Tampoco me resultaba fácil olvidar lo que el esposo de esa señora me había dicho, echándome a empellones y entre insultos de su casa, cuando publiqué otra novela, El huracán lleva tu nombre:

-Has dejado a Casandra como una puta.

No era verdad. No había dejado a mi exesposa como una puta. Pero la familia de esa mujer me detestaba.

Entretanto, mi segunda hija fue admitida a otra universidad del estado de Nueva York, todavía más cara que la de mi hija mayor. Ahora las cuentas eran de 100 mil dólares anuales para cada una. Sin contar la suma elevada que tuve que mandarle a mi segunda hija para que se comprase la misma camioneta que manejaba su hermana.

Cuando, hace año y medio, cumplí cincuenta años, hice una austera reunión en mi casa. Vinieron, desde Lima, mi madre y tres de mis hermanos. Mis hijas mayores no quisieron estar en la cena, pero aceptaron mi invitación a Miami, se quedaron en un buen hotel y cenamos juntos un par de veces. Se negaron a visitar mi casa y conocer a mi esposa y mi hija menor. Al menos se había roto el hielo y nos habíamos abrazado después de tres años largos sin vernos.
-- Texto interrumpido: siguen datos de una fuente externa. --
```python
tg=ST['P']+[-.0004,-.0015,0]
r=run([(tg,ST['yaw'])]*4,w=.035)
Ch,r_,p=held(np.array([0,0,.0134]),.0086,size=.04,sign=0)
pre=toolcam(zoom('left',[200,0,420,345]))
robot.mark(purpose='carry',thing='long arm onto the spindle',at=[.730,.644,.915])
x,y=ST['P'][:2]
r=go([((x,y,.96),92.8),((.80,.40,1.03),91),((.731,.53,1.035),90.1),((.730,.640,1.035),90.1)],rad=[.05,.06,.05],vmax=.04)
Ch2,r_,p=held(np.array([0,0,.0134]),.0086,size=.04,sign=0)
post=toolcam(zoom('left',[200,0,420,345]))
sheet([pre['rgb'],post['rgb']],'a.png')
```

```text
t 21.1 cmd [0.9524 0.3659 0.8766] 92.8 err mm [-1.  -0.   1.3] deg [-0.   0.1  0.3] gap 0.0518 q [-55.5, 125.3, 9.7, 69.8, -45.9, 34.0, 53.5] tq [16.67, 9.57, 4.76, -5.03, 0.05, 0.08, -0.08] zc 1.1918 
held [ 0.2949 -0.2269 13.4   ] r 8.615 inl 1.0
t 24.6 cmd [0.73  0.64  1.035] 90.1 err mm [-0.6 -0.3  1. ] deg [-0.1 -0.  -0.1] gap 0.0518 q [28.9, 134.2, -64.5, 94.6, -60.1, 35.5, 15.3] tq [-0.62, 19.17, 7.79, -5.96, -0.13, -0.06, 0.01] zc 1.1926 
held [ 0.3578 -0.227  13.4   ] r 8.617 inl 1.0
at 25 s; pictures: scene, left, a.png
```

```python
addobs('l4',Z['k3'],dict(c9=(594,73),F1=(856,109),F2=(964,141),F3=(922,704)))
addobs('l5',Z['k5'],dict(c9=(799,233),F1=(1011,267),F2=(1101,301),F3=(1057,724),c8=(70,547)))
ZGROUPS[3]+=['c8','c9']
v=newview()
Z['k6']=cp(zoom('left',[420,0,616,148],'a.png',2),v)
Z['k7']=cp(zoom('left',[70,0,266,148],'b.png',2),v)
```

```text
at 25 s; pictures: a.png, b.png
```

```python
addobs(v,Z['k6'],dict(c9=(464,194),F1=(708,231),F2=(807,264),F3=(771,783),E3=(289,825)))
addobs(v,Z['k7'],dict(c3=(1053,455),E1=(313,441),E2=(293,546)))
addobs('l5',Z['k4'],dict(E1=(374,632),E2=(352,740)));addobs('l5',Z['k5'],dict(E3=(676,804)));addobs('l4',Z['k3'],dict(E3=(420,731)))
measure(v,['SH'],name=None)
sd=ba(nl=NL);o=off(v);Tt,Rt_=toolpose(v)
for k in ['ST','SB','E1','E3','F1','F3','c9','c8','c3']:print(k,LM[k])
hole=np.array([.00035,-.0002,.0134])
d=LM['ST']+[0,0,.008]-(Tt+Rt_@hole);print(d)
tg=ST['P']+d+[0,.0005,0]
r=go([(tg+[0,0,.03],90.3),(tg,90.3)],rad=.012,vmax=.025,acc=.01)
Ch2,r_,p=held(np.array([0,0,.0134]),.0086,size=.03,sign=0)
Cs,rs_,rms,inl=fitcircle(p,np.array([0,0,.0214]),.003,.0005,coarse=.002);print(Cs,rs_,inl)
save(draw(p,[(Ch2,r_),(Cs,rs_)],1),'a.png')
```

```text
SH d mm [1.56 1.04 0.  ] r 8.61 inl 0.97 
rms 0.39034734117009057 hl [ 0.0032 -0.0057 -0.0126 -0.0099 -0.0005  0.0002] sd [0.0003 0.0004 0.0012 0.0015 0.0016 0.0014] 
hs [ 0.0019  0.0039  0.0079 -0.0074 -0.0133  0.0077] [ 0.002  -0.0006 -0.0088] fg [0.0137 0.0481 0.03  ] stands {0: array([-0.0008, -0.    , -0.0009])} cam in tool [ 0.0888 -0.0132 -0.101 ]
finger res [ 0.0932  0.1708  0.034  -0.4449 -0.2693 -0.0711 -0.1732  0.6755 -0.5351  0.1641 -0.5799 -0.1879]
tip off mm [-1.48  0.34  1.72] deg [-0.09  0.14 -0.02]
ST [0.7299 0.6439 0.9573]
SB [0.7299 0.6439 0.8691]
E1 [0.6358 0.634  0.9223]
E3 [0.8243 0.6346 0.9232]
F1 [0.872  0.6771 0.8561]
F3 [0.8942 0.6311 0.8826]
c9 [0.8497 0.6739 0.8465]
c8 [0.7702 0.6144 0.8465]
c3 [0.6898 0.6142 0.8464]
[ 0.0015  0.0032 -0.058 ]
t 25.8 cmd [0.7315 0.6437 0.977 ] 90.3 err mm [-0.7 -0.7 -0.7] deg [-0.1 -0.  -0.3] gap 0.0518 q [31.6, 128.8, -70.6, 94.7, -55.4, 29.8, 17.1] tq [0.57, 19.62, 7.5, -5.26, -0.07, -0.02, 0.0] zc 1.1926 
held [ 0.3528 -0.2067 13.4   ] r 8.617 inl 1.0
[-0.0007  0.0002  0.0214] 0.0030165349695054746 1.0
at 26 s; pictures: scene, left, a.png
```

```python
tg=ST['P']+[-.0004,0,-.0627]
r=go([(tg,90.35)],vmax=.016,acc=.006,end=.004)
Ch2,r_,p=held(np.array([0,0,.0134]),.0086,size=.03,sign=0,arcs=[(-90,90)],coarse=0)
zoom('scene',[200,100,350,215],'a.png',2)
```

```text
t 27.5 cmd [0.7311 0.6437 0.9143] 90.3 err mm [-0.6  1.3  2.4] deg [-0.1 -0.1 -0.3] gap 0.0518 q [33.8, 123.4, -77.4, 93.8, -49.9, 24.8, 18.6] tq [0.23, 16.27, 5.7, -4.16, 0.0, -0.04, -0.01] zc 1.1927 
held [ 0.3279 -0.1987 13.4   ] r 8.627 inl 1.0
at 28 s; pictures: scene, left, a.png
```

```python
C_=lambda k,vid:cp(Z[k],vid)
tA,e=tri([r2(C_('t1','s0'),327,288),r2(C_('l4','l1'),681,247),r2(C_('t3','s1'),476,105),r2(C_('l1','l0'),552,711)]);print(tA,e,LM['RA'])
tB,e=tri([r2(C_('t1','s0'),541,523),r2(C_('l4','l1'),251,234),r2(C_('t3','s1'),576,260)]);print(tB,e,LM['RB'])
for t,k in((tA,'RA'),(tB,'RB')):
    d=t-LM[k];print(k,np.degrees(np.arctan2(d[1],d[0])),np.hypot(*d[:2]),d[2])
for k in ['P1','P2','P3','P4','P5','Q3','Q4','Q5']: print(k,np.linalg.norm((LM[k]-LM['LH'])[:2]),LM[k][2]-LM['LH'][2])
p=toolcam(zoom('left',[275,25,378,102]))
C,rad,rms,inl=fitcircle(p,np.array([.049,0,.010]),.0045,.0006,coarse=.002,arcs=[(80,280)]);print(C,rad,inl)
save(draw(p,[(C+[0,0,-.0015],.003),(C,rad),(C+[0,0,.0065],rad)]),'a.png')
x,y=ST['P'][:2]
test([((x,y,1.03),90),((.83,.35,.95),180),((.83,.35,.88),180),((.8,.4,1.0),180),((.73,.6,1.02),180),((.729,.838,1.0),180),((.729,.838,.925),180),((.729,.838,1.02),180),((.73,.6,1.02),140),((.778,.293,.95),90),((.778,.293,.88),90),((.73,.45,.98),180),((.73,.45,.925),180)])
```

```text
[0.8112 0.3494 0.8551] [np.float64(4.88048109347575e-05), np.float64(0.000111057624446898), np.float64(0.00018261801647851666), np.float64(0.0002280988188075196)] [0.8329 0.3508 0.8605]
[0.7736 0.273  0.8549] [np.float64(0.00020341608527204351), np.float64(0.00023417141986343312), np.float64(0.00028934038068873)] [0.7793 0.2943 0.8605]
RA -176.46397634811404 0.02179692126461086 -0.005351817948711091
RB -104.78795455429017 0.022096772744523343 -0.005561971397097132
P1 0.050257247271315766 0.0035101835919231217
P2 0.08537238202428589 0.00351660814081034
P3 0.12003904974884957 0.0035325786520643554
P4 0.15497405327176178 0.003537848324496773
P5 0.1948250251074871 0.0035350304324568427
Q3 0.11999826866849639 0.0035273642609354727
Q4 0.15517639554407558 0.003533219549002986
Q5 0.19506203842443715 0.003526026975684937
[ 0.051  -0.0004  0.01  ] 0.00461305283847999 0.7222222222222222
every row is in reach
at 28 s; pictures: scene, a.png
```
A finales del año pasado, vinieron nuevamente, se alojaron en el mejor hotel de la isla, y se animaron a venir a la casa y conocer a mi esposa y a mi hija menor. Fue una gran felicidad para mí. Antes de que volvieran a Nueva York, nos hicimos fotos. Les pregunté si podía subir una foto a mi página de Facebook para que mis seguidores supieran que la pelea había terminado, pero mi hija mayor me dijo:

-Por favor no subas ninguna foto. Te pido que respetes mi privacidad.

Me dolió. Ella subía muy a menudo fotos con su madre y la familia de su madre. Pero una foto conmigo le parecía impresentable, deshonrosa, y me prohibía exhibirla. Sentí que mi hija se avergonzaba de mí y prefería ocultarme.

A principios de mayo, le escribí preguntándole cuándo sería la graduación y qué planes tenía. Yo sabía que no sería bienvenido en la ceremonia, pero me gustaba la idea de viajar a Nueva York y cenar con ella la noche de su graduación, o al día siguiente, para celebrar juntos, a solas ella y yo, el final feliz de su aventura académica. No tuve respuesta.

El sábado de su graduación fue un día particularmente triste para mí. Luego me enteré de que había viajado a Europa a celebrar. Vi las fotos, me alegré, parecía feliz. Semanas después, me llegaron dos fotos enmarcadas: una, de su graduación; y la otra, la misma foto que ella me había regalado y yo llevaba en mi billetera. Le escribí:

-La foto que me has mandado no es de tu graduación, porque la tengo en mi billetera hace dos años.

El mes pasado, a su regreso de Europa, me sugirió que le enviase dinero para sus gastos en Nueva York, ahora que ha conseguido un buen trabajo. No he querido enviárselo. Siento que no se lo ha ganado. Todos los días me pregunto si debería enviarle el dinero.